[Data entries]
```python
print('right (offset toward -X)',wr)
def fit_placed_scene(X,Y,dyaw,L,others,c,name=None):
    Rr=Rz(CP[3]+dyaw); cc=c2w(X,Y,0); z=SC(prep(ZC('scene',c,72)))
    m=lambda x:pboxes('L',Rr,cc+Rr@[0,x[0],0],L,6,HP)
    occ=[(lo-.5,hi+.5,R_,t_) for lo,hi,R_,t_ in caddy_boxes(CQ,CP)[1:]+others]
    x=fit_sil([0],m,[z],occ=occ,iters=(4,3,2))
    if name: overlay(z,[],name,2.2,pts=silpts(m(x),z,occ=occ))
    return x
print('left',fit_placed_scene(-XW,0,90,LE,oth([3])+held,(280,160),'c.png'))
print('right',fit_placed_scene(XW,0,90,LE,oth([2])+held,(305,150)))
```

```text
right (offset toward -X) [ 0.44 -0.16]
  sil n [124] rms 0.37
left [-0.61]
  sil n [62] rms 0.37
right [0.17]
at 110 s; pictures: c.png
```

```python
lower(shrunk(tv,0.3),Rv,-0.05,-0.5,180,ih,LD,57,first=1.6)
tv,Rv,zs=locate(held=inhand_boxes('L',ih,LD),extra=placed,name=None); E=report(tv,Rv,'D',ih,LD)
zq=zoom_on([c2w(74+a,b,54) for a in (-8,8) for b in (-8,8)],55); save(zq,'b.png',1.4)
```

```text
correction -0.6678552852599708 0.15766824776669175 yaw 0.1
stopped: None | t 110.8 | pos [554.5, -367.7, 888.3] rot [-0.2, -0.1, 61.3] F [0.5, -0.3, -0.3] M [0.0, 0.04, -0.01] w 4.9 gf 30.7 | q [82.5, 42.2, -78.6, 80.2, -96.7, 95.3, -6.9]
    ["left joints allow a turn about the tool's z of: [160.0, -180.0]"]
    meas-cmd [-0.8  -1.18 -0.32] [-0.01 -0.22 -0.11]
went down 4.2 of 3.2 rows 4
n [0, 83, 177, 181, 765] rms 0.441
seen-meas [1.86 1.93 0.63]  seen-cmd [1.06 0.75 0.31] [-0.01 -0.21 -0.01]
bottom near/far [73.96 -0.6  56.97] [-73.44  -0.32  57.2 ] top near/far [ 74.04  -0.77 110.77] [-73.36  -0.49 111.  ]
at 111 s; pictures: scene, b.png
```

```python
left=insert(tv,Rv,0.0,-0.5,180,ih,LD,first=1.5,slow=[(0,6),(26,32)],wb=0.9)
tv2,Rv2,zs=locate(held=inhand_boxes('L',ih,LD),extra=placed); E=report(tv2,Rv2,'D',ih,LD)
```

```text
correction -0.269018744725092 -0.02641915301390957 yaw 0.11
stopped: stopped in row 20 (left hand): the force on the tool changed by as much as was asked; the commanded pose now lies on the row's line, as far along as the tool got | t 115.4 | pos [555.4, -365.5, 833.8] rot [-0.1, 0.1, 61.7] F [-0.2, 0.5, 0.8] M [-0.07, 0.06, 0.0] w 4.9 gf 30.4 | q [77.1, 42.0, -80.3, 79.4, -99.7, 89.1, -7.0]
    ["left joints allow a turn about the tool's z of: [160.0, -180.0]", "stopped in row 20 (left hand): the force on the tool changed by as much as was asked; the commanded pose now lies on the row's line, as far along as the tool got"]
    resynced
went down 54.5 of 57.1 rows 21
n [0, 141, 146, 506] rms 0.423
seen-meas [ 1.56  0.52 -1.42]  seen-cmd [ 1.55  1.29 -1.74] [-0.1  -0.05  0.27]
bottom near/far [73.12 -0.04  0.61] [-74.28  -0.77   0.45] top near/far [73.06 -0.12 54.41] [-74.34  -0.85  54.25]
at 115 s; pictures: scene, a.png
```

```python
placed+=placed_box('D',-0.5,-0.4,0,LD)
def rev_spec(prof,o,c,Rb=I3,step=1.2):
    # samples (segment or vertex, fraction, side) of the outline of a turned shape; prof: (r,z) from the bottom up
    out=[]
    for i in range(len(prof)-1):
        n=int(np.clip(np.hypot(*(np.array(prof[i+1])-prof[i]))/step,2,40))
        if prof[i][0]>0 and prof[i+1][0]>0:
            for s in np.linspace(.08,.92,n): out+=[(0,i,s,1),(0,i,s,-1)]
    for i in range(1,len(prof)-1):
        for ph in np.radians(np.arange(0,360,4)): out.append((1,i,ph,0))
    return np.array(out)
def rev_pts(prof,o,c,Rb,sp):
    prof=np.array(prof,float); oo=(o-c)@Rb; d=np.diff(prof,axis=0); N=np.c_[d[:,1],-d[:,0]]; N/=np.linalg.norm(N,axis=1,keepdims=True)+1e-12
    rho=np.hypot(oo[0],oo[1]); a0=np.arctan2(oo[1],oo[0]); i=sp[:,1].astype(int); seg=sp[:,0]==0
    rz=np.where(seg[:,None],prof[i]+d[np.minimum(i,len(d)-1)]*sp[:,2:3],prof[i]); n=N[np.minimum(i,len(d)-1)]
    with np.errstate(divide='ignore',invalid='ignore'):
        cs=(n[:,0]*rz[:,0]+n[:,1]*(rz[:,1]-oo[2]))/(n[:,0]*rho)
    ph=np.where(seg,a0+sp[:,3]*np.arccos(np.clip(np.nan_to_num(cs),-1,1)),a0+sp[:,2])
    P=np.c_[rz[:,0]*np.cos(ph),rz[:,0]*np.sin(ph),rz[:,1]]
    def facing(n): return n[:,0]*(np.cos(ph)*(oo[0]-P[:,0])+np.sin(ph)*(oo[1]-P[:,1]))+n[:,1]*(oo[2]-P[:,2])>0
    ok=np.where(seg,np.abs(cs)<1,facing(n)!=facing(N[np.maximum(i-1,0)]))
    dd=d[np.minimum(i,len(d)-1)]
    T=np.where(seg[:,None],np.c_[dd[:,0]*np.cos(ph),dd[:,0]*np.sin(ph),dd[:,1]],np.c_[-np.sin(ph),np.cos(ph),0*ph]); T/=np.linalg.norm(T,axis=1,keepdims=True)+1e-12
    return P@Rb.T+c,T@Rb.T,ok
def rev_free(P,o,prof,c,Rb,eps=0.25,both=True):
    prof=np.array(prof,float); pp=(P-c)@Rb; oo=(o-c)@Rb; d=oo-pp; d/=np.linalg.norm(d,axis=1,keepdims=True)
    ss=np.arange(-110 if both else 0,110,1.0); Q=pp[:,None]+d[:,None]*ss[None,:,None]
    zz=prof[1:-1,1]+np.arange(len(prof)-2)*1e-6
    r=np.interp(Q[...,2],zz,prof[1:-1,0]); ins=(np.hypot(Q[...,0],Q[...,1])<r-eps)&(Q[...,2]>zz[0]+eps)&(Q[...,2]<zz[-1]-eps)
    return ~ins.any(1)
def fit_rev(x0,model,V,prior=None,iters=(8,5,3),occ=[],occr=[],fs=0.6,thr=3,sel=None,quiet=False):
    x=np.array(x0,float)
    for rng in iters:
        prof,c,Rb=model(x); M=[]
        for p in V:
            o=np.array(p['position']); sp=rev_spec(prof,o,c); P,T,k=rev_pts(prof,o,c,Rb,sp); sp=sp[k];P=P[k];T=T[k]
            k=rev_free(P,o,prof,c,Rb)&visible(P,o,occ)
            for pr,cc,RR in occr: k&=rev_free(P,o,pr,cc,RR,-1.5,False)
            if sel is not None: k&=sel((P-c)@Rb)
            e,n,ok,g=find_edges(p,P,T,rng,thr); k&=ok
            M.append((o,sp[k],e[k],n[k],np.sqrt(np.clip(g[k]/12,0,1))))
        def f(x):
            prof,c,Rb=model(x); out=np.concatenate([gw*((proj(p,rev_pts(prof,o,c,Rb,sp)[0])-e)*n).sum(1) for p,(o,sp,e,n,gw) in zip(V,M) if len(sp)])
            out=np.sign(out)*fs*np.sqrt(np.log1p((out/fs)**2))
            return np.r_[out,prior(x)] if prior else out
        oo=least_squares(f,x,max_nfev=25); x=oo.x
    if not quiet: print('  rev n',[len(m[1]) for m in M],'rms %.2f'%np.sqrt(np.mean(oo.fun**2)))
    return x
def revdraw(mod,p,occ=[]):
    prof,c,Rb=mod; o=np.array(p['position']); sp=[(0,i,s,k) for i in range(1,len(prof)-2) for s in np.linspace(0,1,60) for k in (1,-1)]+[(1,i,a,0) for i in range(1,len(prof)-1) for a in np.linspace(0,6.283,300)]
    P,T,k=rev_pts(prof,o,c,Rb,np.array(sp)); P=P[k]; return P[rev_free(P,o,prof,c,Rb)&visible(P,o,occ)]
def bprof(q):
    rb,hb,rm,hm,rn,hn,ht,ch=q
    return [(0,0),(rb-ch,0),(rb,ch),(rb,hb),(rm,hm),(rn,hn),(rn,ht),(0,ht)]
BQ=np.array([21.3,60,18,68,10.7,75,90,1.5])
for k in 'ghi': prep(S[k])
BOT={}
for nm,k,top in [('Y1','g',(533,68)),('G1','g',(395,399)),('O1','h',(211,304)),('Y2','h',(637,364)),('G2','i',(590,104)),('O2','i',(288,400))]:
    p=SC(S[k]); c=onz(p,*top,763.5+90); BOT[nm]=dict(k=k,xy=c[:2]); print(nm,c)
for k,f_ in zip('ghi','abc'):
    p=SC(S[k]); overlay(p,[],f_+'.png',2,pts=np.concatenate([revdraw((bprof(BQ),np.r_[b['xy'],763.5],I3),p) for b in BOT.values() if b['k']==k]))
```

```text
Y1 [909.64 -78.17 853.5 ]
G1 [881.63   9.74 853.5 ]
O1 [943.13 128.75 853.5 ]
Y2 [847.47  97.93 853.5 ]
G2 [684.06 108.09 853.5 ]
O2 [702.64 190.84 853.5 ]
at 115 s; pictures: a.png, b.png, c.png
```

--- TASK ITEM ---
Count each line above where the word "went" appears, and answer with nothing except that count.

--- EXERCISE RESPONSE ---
2